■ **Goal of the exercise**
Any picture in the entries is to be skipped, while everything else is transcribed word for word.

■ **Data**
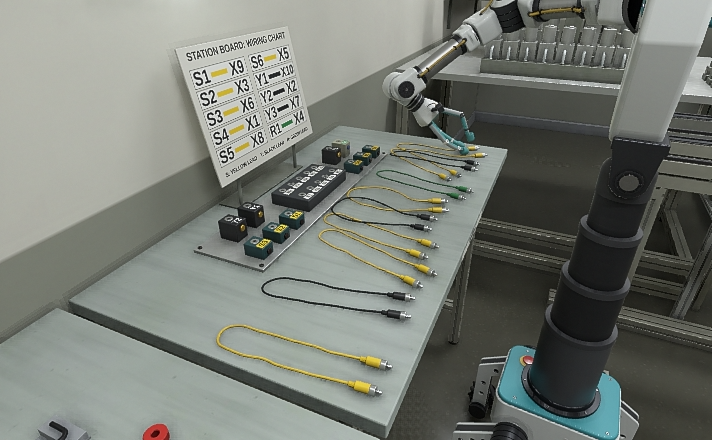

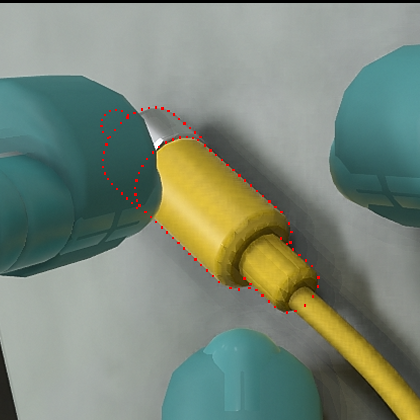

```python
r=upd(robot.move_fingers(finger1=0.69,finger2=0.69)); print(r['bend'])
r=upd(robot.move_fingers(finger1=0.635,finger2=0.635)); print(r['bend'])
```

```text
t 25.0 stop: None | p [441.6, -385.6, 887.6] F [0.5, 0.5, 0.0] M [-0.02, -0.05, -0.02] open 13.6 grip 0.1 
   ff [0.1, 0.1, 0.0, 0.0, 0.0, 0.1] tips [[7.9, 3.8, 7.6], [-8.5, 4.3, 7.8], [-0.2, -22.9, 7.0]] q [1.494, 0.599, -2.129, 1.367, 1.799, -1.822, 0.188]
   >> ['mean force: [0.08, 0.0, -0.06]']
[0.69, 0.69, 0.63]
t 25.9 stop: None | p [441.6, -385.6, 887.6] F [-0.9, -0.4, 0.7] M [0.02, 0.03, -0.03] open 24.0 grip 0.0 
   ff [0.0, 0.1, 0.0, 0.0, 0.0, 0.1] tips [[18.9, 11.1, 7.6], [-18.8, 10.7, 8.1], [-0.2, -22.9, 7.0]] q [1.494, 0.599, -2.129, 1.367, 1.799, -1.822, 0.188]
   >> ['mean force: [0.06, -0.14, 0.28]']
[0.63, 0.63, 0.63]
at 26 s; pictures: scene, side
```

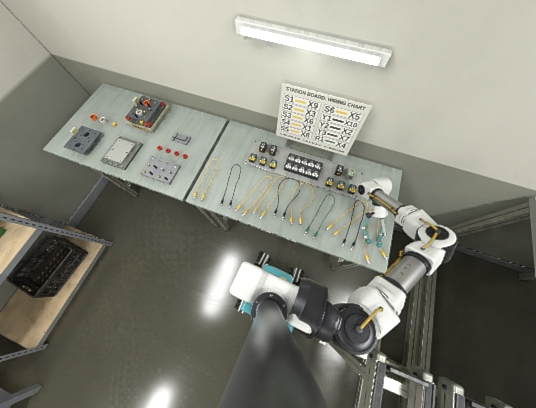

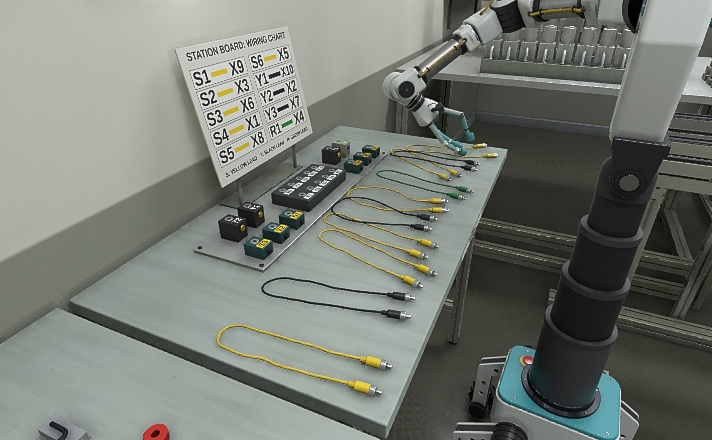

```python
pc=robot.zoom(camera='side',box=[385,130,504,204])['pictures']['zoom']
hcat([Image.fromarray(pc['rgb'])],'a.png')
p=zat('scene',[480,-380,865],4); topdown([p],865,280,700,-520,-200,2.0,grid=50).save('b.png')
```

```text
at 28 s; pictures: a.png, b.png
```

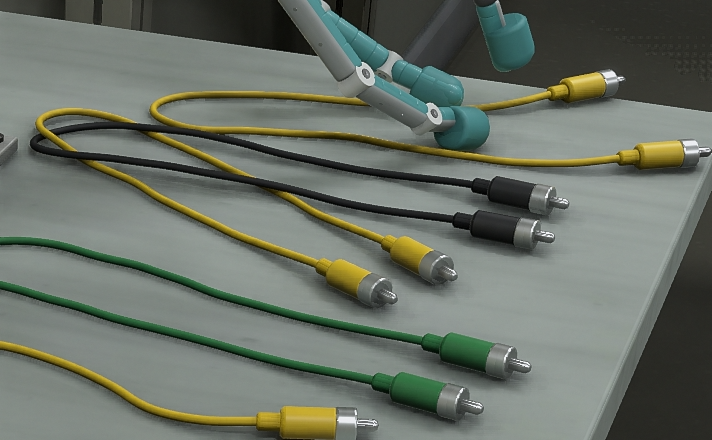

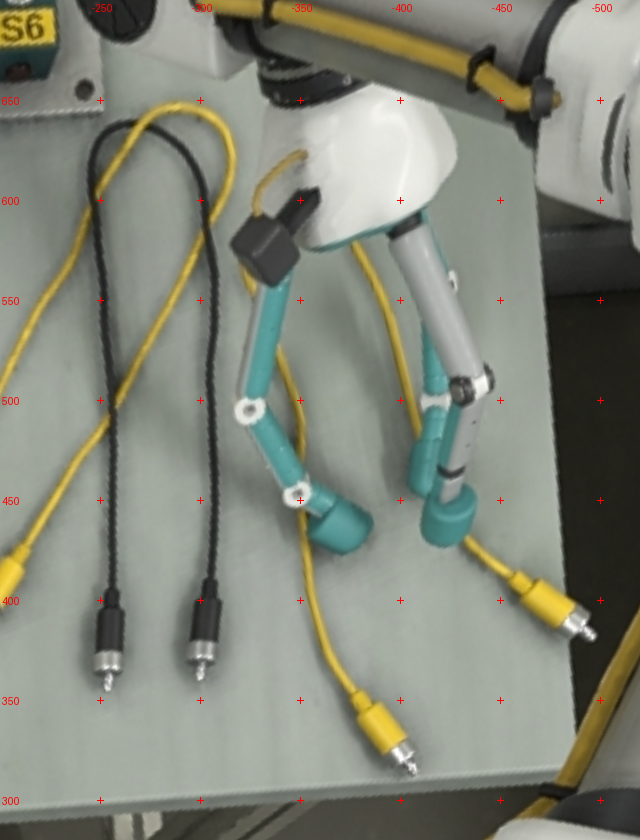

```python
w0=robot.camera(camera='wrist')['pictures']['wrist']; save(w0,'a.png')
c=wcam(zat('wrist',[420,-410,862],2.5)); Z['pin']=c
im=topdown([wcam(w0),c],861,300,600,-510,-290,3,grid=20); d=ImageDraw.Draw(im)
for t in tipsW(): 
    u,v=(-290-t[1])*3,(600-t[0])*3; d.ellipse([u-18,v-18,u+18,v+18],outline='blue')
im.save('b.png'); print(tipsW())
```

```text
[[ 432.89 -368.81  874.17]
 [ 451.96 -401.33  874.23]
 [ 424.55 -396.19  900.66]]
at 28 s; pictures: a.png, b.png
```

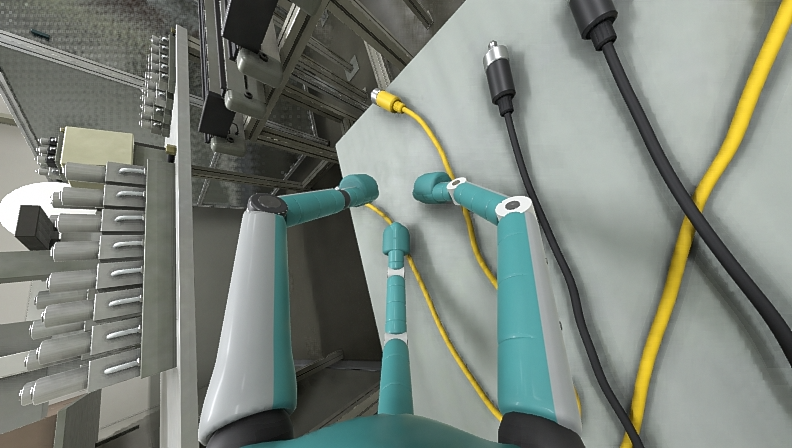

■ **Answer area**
```python
r=upd(robot.move_fingers(finger1=0.69,finger2=0.69)); print(r['bend'])
r=upd(robot.move_fingers(finger1=0.635,finger2=0.635)); print(r['bend'])
```

```text
t 25.0 stop: None | p [441.6, -385.6, 887.6] F [0.5, 0.5, 0.0] M [-0.02, -0.05, -0.02] open 13.6 grip 0.1 
   ff [0.1, 0.1, 0.0, 0.0, 0.0, 0.1] tips [[7.9, 3.8, 7.6], [-8.5, 4.3, 7.8], [-0.2, -22.9, 7.0]] q [1.494, 0.599, -2.129, 1.367, 1.799, -1.822, 0.188]
   >> ['mean force: [0.08, 0.0, -0.06]']
[0.69, 0.69, 0.63]
t 25.9 stop: None | p [441.6, -385.6, 887.6] F [-0.9, -0.4, 0.7] M [0.02, 0.03, -0.03] open 24.0 grip 0.0 
   ff [0.0, 0.1, 0.0, 0.0, 0.0, 0.1] tips [[18.9, 11.1, 7.6], [-18.8, 10.7, 8.1], [-0.2, -22.9, 7.0]] q [1.494, 0.599, -2.129, 1.367, 1.799, -1.822, 0.188]
   >> ['mean force: [0.06, -0.14, 0.28]']
[0.63, 0.63, 0.63]
at 26 s; pictures: scene, side
```



```python
pc=robot.zoom(camera='side',box=[385,130,504,204])['pictures']['zoom']
hcat([Image.fromarray(pc['rgb'])],'a.png')
p=zat('scene',[480,-380,865],4); topdown([p],865,280,700,-520,-200,2.0,grid=50).save('b.png')
```

```text
at 28 s; pictures: a.png, b.png
```



```python
w0=robot.camera(camera='wrist')['pictures']['wrist']; save(w0,'a.png')
c=wcam(zat('wrist',[420,-410,862],2.5)); Z['pin']=c
im=topdown([wcam(w0),c],861,300,600,-510,-290,3,grid=20); d=ImageDraw.Draw(im)
for t in tipsW(): 
    u,v=(-290-t[1])*3,(600-t[0])*3; d.ellipse([u-18,v-18,u+18,v+18],outline='blue')
im.save('b.png'); print(tipsW())
```

```text
[[ 432.89 -368.81  874.17]
 [ 451.96 -401.33  874.23]
 [ 424.55 -396.19  900.66]]
at 28 s; pictures: a.png, b.png
```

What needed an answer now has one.